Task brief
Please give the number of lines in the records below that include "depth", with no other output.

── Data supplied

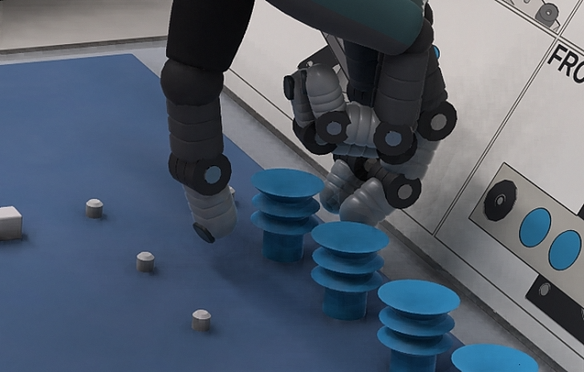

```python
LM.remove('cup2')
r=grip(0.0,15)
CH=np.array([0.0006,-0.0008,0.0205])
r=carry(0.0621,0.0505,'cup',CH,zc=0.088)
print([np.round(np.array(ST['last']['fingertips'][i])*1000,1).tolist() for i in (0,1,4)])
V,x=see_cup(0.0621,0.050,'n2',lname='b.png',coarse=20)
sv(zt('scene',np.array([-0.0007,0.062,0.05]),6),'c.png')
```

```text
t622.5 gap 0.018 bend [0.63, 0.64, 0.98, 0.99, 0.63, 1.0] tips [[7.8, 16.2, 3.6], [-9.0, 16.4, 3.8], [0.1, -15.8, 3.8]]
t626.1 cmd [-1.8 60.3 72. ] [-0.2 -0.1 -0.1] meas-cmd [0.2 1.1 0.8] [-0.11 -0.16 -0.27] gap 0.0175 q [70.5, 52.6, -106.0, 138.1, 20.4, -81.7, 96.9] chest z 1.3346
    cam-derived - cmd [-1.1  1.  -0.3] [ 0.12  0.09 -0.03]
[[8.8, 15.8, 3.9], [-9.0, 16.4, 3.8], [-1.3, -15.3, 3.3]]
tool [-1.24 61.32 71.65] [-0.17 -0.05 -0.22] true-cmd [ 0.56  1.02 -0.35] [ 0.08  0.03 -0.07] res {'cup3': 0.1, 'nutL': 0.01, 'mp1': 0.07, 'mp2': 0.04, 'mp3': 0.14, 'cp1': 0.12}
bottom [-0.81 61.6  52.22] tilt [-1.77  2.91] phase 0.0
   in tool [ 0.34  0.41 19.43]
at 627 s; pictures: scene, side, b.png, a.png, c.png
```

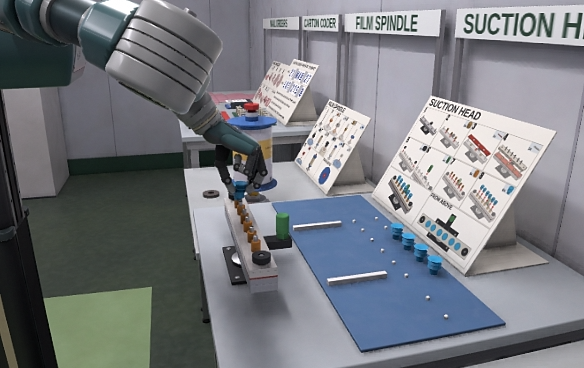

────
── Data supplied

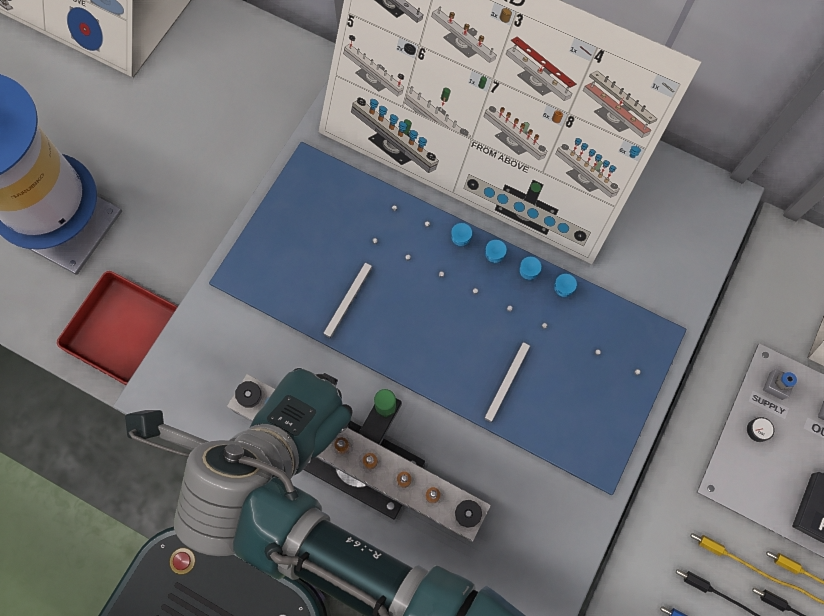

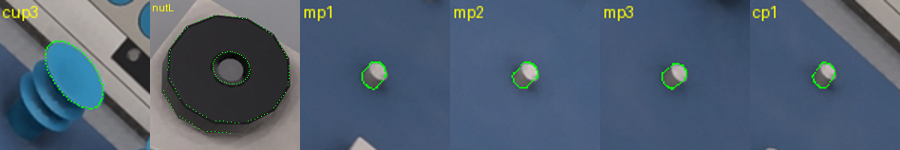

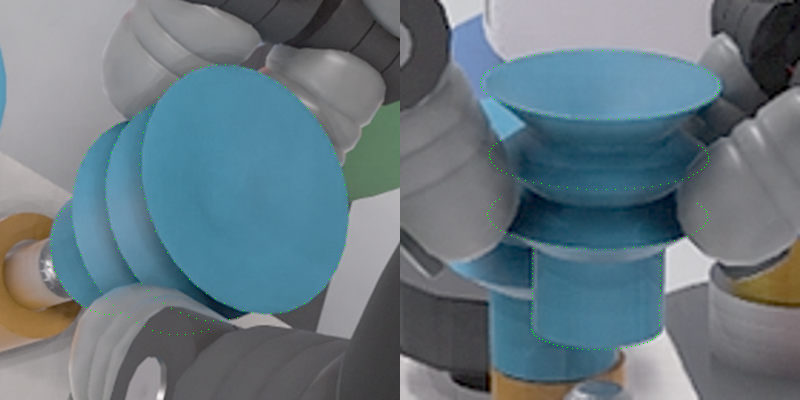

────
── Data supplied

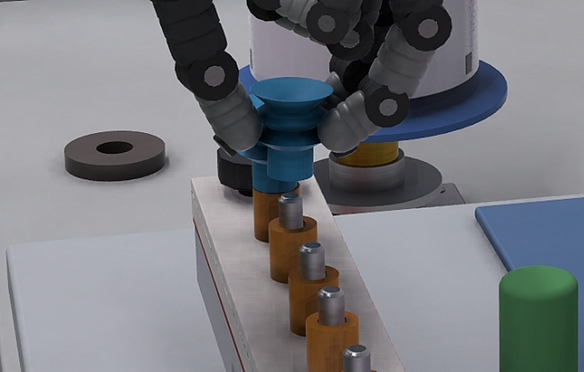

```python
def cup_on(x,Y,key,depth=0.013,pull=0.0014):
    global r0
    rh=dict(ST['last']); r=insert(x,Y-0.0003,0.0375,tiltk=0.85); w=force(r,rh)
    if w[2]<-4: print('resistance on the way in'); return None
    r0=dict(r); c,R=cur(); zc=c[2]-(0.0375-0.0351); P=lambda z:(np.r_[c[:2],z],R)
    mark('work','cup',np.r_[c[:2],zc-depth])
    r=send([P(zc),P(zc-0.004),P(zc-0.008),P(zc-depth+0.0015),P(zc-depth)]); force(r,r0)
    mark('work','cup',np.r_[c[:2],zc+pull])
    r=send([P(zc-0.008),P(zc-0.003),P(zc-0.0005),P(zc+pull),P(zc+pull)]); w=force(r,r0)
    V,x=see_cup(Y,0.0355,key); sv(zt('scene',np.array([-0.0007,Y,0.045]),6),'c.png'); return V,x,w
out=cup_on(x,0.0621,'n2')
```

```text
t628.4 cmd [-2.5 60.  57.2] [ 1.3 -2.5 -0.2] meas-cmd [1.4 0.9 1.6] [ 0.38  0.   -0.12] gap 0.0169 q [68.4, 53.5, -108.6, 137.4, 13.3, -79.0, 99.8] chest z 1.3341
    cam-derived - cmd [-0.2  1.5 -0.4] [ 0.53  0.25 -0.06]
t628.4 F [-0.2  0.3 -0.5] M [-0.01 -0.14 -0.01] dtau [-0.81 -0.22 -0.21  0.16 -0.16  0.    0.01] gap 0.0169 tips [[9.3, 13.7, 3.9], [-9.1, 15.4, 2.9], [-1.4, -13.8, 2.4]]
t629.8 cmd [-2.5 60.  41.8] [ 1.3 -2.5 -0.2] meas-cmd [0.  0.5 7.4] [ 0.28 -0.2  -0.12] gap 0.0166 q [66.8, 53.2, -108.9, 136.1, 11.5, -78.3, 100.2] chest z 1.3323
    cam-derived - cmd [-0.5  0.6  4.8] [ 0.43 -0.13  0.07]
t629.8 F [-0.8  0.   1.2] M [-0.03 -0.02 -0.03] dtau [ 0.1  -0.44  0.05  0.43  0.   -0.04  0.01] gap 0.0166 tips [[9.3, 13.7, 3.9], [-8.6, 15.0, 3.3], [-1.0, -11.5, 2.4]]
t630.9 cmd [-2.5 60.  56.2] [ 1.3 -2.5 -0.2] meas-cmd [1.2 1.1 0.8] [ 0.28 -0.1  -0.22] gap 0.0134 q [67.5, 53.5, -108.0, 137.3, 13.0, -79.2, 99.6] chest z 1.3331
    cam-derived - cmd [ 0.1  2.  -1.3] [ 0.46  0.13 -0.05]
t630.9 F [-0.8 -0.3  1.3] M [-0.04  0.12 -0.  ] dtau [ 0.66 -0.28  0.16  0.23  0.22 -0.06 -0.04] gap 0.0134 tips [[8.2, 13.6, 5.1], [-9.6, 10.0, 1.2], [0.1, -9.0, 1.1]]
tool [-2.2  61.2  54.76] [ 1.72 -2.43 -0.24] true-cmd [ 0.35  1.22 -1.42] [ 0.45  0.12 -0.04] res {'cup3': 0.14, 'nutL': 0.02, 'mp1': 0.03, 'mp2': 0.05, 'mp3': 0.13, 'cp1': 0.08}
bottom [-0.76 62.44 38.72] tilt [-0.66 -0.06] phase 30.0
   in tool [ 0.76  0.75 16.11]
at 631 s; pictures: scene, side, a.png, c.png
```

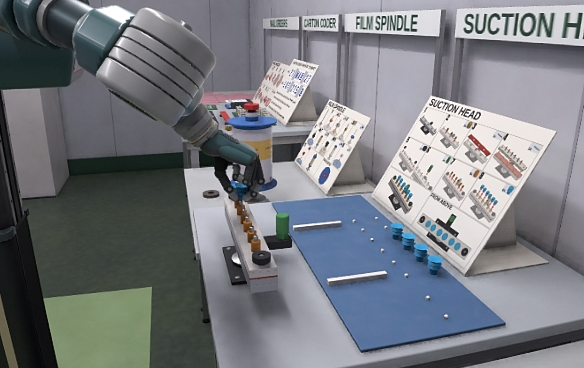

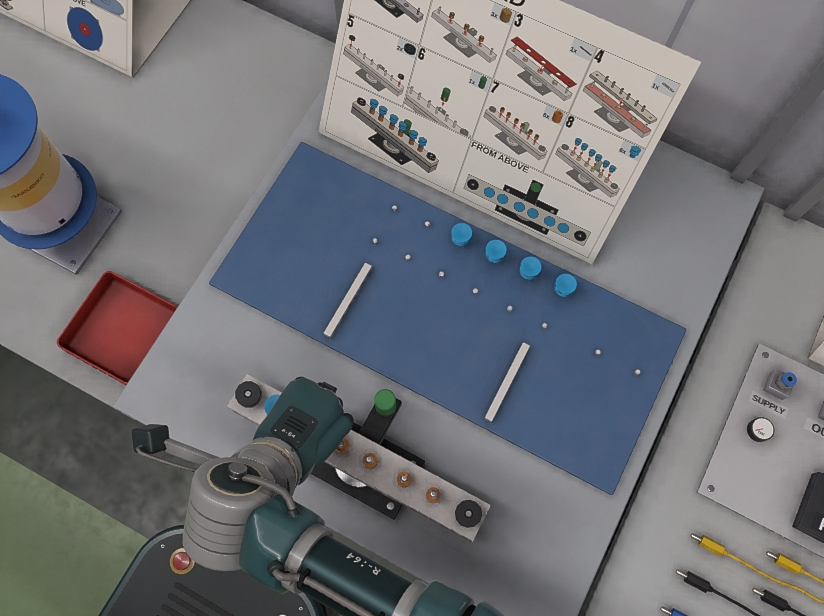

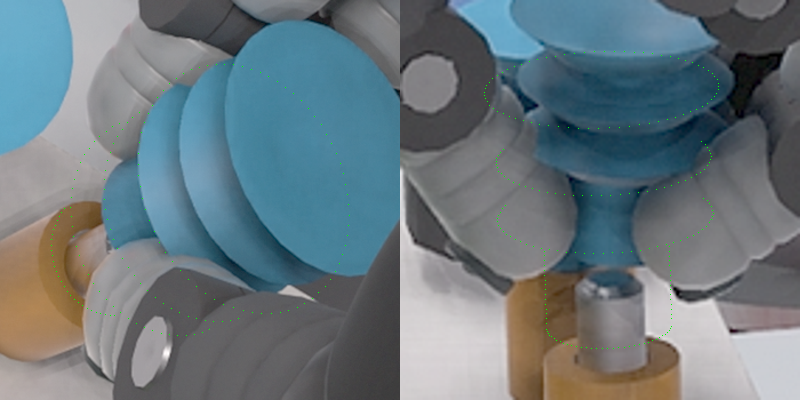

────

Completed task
3